Score: To cut halfway through; for example the fatty covering of ham is scored before baking; the outer rind of a cucumber is scored with a fork.
Scrape: To remove outer skin or flesh of a vegetable or fruit, holding the knife with blade at right angles against the food and moving it back and forth in a scraping, not a cutting, action.
Sear: To brown the surface of food, usually meat, by exposing it to high heat for a comparatively short period of time.
Sherbet: See ice. White of egg or milk added to an ice mixture classes the ice as a sherbet.
Shortening: Fat used for baking.
Simmer: To cook just below the boiling point; only occasional bubble appears on the liquids surface when it simmers; temperature at sea level for simmering is below 200 F.
Skewer: Long pin of metal or wood on which food is held while cooking; also smaller pins used to flatten pieces of meat or sections of poultry together while cooking.
Skim: To remove fat or other materials that float on top of a liquid with a skimmer or spoon.
Skimmed Milk: Milk from which cream has been removed.
Spatula: Flexible, wide-blade knife with a rounded end, used to loosen cakes, etc. after baking.
Steam: To cook above, and surround by, steam rising from boiling water.
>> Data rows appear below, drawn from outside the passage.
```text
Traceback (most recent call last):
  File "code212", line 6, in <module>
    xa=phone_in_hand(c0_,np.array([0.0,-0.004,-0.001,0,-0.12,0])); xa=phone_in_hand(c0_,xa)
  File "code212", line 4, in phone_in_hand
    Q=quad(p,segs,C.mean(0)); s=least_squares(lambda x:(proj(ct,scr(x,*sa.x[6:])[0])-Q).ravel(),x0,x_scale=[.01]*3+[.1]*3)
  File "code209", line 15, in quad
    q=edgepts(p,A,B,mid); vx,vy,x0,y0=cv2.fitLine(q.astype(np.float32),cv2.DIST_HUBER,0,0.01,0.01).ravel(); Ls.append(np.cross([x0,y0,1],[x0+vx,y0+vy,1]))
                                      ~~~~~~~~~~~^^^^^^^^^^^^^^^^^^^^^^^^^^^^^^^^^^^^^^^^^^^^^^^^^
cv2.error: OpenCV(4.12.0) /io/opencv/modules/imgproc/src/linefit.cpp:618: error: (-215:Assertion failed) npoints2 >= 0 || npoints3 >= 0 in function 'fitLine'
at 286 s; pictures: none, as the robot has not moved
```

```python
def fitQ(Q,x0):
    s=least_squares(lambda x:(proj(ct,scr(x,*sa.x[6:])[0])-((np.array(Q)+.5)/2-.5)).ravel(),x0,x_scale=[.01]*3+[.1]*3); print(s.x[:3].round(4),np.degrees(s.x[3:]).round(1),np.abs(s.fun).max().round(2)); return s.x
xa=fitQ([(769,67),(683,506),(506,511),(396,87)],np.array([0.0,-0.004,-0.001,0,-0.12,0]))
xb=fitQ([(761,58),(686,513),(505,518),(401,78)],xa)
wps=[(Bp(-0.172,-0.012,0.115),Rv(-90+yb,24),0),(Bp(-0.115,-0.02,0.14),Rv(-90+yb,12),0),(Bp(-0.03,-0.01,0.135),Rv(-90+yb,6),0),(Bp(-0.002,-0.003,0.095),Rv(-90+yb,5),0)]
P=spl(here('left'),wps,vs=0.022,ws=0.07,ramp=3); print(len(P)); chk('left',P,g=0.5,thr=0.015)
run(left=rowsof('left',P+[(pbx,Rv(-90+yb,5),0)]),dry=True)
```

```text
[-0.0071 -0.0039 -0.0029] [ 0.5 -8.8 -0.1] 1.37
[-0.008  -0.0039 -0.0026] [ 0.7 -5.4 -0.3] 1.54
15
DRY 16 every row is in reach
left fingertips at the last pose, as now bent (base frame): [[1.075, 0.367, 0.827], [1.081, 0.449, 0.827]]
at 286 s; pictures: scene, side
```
Steamers usually contain a rack on which the pan or mold of food rests while it cooks in the steam.
Steep: To allow a solid substance to stand in liquid just below the boiling point, while color, flavor and other qualities are extracted from it; for example, tea leaves are steeped in boiled water in making tea; see infusion.
Stock: Liquid in which foods have been cooked.
Toast: To brown by direct or oven heat; toasted bread.
Toss: To mix with light strokes, usually by lifting with a fork or spoon.
Truss: To fasten in position with skewers or twine, as to truss the legs and wings of a fowl for roasting.
Whip: To beat rapidly.
Whole Milk: Milk from which the cream has not been removed.